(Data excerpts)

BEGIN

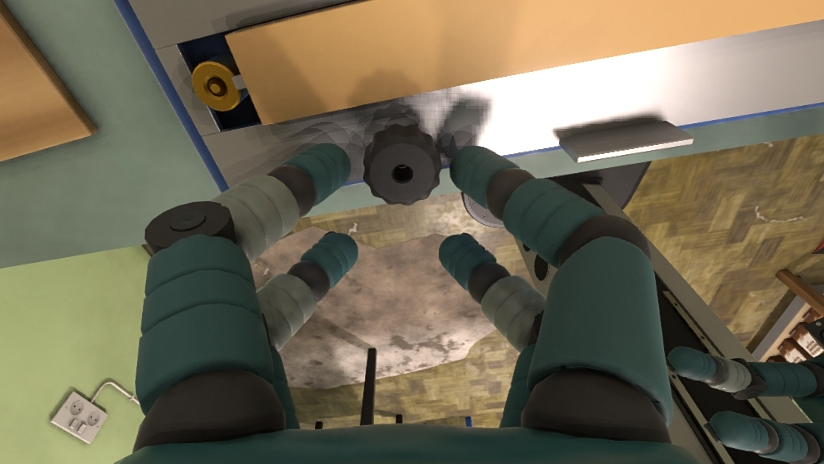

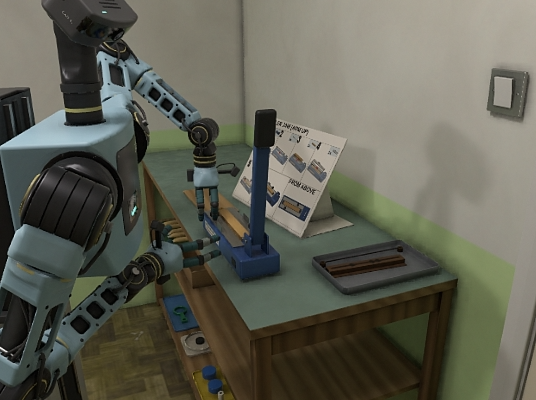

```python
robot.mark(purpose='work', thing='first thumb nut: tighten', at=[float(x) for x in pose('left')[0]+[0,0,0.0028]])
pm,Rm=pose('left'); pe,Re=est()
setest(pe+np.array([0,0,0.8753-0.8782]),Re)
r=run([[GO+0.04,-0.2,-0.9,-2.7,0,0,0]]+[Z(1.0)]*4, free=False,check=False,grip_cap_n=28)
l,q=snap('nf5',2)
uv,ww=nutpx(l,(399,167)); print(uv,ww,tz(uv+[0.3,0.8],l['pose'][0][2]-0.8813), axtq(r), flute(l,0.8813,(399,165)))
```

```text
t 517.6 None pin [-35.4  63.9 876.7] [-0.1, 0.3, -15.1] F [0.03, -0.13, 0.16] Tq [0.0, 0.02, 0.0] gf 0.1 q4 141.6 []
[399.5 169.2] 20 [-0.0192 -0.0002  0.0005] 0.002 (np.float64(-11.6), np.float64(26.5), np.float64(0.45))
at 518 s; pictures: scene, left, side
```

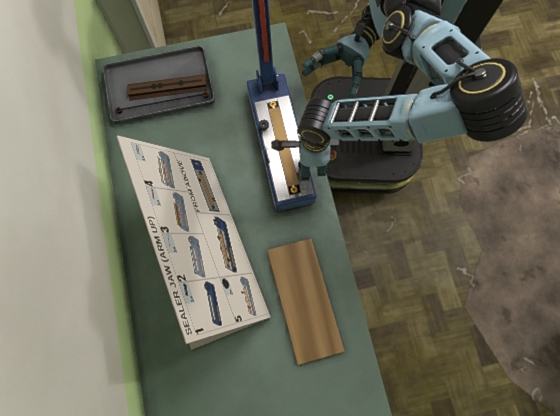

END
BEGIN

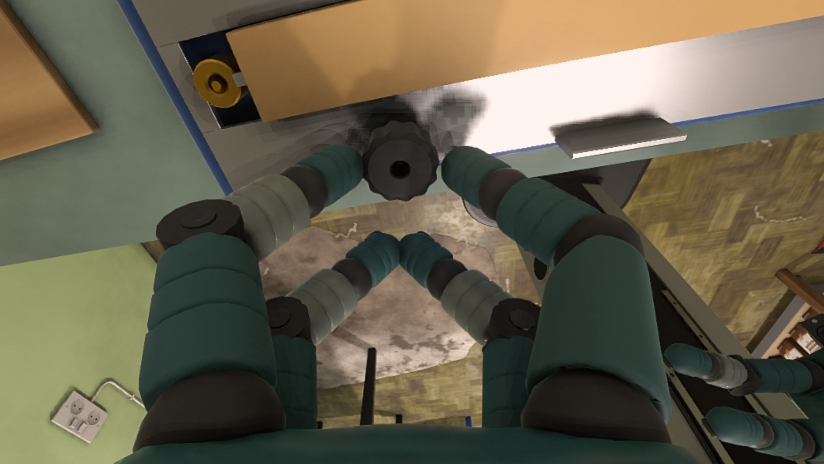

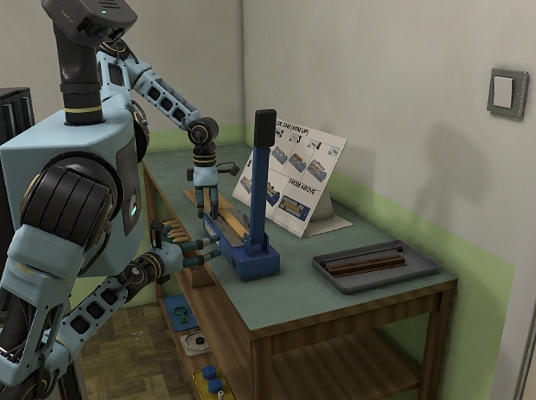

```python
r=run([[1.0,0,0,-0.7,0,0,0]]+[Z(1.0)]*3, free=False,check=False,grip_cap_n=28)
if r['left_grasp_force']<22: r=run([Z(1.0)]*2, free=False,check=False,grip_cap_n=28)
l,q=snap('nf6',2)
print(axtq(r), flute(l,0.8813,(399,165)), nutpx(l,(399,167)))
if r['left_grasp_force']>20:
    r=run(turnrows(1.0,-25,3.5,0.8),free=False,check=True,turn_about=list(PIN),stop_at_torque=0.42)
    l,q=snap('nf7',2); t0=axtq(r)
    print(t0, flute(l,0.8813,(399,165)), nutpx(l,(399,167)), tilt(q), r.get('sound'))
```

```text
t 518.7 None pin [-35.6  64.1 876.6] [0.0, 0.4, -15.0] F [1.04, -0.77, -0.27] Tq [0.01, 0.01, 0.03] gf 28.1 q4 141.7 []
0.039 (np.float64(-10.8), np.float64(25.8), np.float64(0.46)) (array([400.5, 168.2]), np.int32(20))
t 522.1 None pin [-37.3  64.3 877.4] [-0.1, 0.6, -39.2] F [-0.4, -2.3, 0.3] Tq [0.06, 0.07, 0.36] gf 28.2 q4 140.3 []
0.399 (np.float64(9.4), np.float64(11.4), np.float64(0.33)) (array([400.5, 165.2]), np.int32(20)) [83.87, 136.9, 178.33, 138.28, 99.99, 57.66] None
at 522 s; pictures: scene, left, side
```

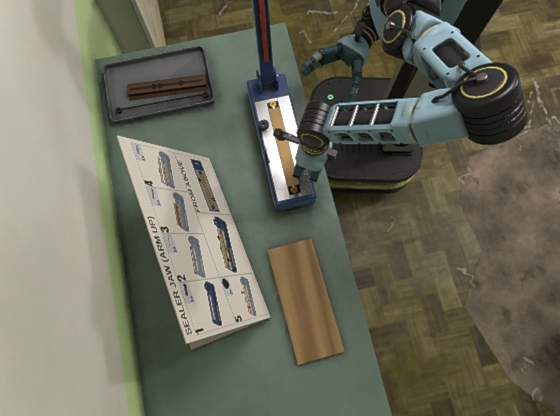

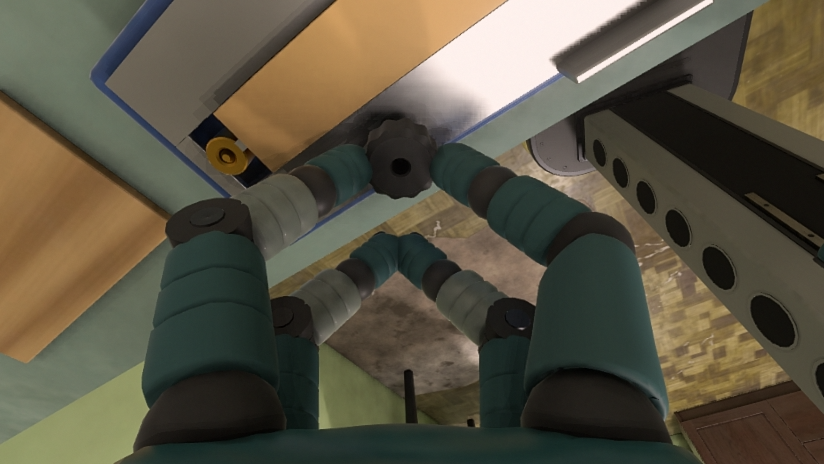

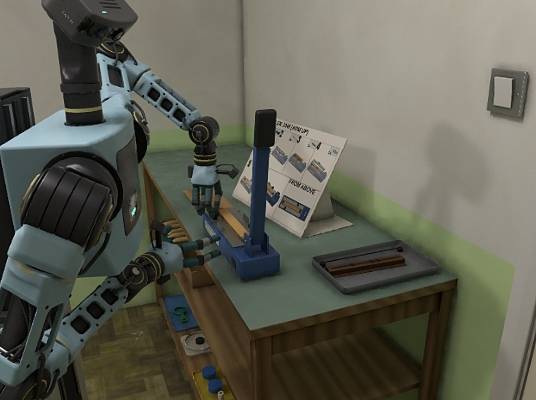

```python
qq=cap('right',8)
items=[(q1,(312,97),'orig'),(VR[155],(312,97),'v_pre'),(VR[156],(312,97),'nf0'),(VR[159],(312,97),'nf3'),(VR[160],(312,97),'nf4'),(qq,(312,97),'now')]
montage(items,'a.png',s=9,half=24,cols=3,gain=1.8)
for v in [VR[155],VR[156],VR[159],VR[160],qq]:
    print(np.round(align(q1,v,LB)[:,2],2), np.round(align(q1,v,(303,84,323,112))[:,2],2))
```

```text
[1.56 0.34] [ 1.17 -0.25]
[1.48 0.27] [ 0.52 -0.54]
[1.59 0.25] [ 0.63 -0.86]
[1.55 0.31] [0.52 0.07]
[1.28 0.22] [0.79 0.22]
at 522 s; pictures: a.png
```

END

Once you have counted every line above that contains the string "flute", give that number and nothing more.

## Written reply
3